The complete additional evaluation is at Exhibit H.
_________________________________________________________________
APPLICANT'S REVIEW OF ADDITIONAL AIR FORCE EVALUATION AND
INFORMATION:
Counsel provided a five-page response to the Additional Air Force
evaluation. No reference was made to the SAFPC memorandum. Counsel
states that in paragraph 2a of their evaluation, AFRC/JAJ provides a
misleading recitation of some facts and is incorrect in others.
Counsel indicates the applicant was charged with violation of a very
specific paragraph of Air Force Instruction 32-2909, paragraph 5.1.3.
This paragraph states that officers will not engage in sexual
relations with or date enlisted members. The reference to sexual
relations was struck from the specifications by the imposing
commander and only left the statement “by repeatedly soliciting
Technical Sergeant A.F. to come to your dorm room.” Counsel opines
that paragraph 5.1.3 provides no prohibition of solicitation of an
enlisted person to come to a dorm room. Conversely, unsuccessfully
soliciting someone to come to a dorm room does not cause a violation
of the regulation because there was no date. Counsel references
cases, which he states illustrate that under military law, violations
of punitive regulations like penal statutes are to be strictly
construed. Counsel opines that the evidence in this case does not
support a violation of the charged provision of the regulation and
the Article 15 must be set aside. Counsel also indicates that the
evaluation is incorrect in stating that the applicant did not appeal
the punishment and discusses actions taken by the applicant to appeal
the punishment.
Next counsel discusses the separation proceedings initiated against
the applicant. He states that nowhere in the notification action was
any particular edition of the instruction cited. He then points out
that the instruction was revised prior to the applicant’s actual
discharge and would have governed the discharge, reasons, and
procedures. Therefore, counsel opines, the applicant’s discharge
pursuant to the authority of the cited instruction was improper.
Counsel further discusses how the cited paragraph in the revised
instruction refers to a highly prejudicial basis for discharge,
homosexual acts. Counsels discusses how this leads to a factually
inaccurate and illegal conclusion, which is prejudicial to the rights
of the applicant.
Counsel discusses why the AFRC/JAJ advisory is incorrect in their
view that the revision of AFI 36-2909, subsequent to the initiation
of administrative discharge proceedings against the applicant, does
not affect the legal sufficiency of the discharge.

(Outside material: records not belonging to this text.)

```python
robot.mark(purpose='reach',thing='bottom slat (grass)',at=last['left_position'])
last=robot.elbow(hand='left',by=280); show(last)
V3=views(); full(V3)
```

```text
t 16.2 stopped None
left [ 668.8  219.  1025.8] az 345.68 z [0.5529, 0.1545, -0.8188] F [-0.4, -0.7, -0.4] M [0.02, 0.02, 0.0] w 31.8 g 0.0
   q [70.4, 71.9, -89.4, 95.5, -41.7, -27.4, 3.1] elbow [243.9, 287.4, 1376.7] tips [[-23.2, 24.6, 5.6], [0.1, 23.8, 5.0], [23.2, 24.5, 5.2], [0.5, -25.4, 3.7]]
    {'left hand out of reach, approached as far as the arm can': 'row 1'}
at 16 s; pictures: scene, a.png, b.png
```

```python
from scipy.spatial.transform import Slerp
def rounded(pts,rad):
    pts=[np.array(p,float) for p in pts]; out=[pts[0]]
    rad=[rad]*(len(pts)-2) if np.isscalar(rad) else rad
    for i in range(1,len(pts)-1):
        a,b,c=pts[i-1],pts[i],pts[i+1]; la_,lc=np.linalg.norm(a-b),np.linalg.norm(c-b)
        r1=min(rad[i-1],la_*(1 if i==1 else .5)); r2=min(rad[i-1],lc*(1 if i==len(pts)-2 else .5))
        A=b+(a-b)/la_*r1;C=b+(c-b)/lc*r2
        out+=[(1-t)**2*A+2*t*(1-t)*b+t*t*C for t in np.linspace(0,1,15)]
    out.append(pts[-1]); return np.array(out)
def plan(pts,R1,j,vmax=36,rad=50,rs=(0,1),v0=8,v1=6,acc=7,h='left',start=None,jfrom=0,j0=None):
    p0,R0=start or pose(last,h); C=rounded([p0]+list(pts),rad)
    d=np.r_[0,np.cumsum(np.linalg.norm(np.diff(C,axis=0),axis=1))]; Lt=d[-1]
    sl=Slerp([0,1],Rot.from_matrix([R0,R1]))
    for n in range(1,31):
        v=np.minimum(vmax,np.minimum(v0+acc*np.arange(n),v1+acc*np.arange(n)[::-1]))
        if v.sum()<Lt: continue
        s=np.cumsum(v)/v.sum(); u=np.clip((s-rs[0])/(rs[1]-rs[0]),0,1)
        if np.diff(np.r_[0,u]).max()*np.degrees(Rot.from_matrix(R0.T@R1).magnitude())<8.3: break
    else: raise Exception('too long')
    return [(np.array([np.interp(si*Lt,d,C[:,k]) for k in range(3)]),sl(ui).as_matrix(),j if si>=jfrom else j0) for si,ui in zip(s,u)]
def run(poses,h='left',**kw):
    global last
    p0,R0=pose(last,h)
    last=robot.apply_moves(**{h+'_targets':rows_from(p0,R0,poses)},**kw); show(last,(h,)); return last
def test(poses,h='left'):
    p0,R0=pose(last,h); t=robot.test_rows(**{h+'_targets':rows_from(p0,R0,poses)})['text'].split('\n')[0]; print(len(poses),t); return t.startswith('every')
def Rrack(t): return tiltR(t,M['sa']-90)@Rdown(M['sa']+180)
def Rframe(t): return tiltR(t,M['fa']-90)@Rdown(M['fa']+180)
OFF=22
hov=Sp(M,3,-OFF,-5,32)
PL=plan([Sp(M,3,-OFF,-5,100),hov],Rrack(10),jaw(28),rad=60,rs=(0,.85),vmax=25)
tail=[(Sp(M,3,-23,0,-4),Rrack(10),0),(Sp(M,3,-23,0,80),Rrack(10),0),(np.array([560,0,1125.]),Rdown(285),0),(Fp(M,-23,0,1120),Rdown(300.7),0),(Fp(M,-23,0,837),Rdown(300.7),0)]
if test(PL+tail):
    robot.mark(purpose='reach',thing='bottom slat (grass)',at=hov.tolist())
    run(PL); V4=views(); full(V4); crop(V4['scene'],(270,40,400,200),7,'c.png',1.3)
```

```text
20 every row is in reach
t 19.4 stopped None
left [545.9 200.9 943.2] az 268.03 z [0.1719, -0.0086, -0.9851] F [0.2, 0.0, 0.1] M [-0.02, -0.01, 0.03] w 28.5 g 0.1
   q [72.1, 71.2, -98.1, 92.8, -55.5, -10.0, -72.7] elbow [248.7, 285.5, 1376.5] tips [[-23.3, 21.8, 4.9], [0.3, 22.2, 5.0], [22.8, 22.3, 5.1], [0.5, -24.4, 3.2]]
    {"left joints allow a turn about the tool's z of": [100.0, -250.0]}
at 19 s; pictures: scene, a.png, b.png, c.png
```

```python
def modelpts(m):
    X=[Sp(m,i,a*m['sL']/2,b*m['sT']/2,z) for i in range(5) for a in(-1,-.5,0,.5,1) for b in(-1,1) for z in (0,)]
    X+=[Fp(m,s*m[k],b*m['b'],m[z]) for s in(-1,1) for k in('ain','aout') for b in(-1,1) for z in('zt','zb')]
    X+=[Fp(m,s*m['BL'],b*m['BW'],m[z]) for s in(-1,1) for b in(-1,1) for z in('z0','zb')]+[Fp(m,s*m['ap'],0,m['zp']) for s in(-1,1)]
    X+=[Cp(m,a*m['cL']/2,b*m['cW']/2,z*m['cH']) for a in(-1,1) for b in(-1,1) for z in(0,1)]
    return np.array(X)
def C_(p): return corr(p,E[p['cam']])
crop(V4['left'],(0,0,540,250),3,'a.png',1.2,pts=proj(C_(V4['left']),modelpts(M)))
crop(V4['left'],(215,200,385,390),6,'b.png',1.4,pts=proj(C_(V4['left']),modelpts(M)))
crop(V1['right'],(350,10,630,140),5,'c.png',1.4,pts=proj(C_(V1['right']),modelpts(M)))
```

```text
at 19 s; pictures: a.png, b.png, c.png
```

He concludes the
new instruction became effective while the applicant was still on
active duty and responding to notifications. Therefore, a fair
reading of the applicable discharge/retirement orders reflect an
erroneous factual basis for involuntary separation from the Air Force
and one considered abhorrent to the majority of a moral United States
society.
Counsel opines that the statement by AFRC/JAJ that the commander
imposing the Article 15 did find the applicant had violated the
fraternization proscription of AFI-2909 is intentionally false. The
applicant was alleged to have violated a very specific provision of
the Air Force instruction concerning unprofessional relationships,
not a fraternization prohibition. Fraternization was neither alleged
nor mentioned in any of the relevant documents. Counsel opines that
after the commander excised all the words relating to sexual conduct,
only the nonsensical allegation that the applicant violated a
“dating” proscription, by allegedly repeatedly soliciting the
enlisted member to come to his dorm room, remained. Counsel opines
that a rejected invitation is not fraternization or dating. Since
fraternization has nothing to do with the applicant’s case and was
not supported by any finding on the part of the commander, the
Article 15 and discharge processing on which it is based must be set
aside.
Counsel discusses how the date of the regulation referenced in the
reprimand is incorrect and is different from the incorrect regulation
referenced in the Article 15. Counsel points out that the regulation
referenced in the reprimand does not even have a paragraph 5.1.3.
Counsel’s complete response is at Exhibit J.
_________________________________________________________________
THE BOARD CONCLUDES THAT:
1. The applicant has exhausted all remedies provided by existing law
or regulations.
2. The application was not timely filed; however, it is in the
interest of justice to excuse the failure to timely file.
3. Sufficient relevant evidence has been presented to demonstrate
the existence of error or injustice regarding the applicant’s request
to void the OPR rendered on him closing 15 Oct 97. We accept
ARPC/DPM’s determination the OPR violates AFI 36-2402, dated 1 Jul
96, the instruction in effect at the time the OPR was rendered.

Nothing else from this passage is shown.